Developing on my PowerBook.

For a long, long time, I’ve always struggled with developing on my 12″ PowerBook G4. The form factor is the most glaring issue, with its tiny keyboard, touchpad, and 1024×768 resolution. Compared to my desktop, I’ve always felt super slow, and fairly silly as I tried to write code.

Recently, as I’ve found the joy that is Apple’s Xcode, I’ve been spending several hours at a time, coding with my little Mac. And, honestly, I’m getting hooked on it. Last night, from 12:00am – 5:00am, I built out an ActionScript 2 Digital Signage Display application that managed XML for its preferences and file references, in a self-sustaining class—and I swear it was easier than developing on my desktop. I utilized TextMate and Flash 8 Professional, and was quite the happy camper. The syntax highighting in TextMate is gorgeous, Flash’s help was easy enough to manage with my keybard, and Alt+Tab & Ctrl+Tab became extremely important quite quickly.

I’ve now spent another several hours in Xcode, and while the UI could use a little extra work (like a tabbed document interface), I’m able to jump through all my files, compile, test, and edit with just a few keystrokes.

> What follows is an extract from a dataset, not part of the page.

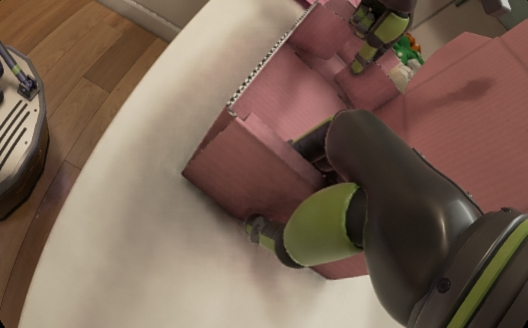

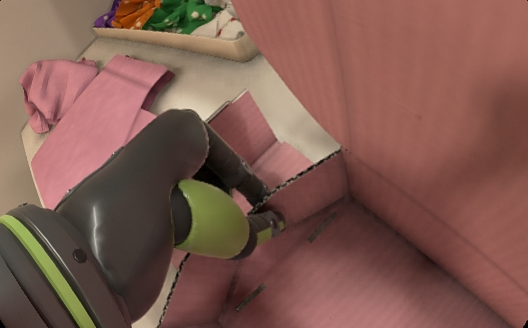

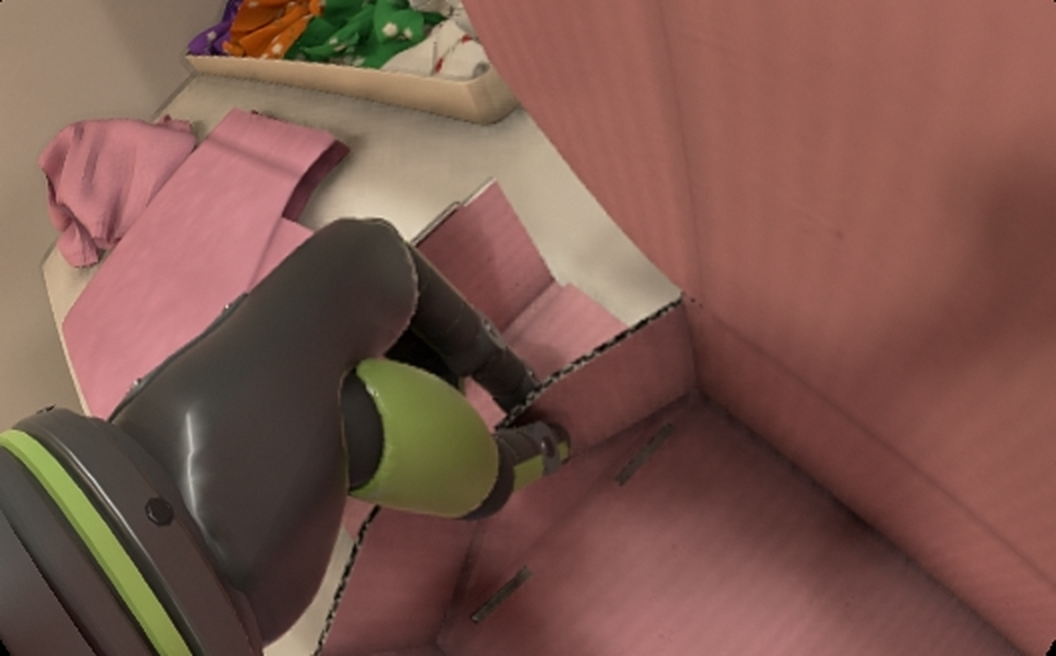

Earlier this week, to Ryan, I said I had a really hard time developing on anything beside my desktop, but I’m starting to think that I just never gave my whole Developer-self to the small-scale, keyboard-driven laptop development experience.

  1. matt says:

    when last I saw him, Ryan was using a nifty little text editor for CSS – forget what it was called, but you might want to investigate that as well.

  2. peterwooley says:

    I’ll have to find out which one it is, but he talked about using TextMate with a slightly transparent background and a Live-updating browser behind it (care of TextMate), that allowed for easy styling? Is that it?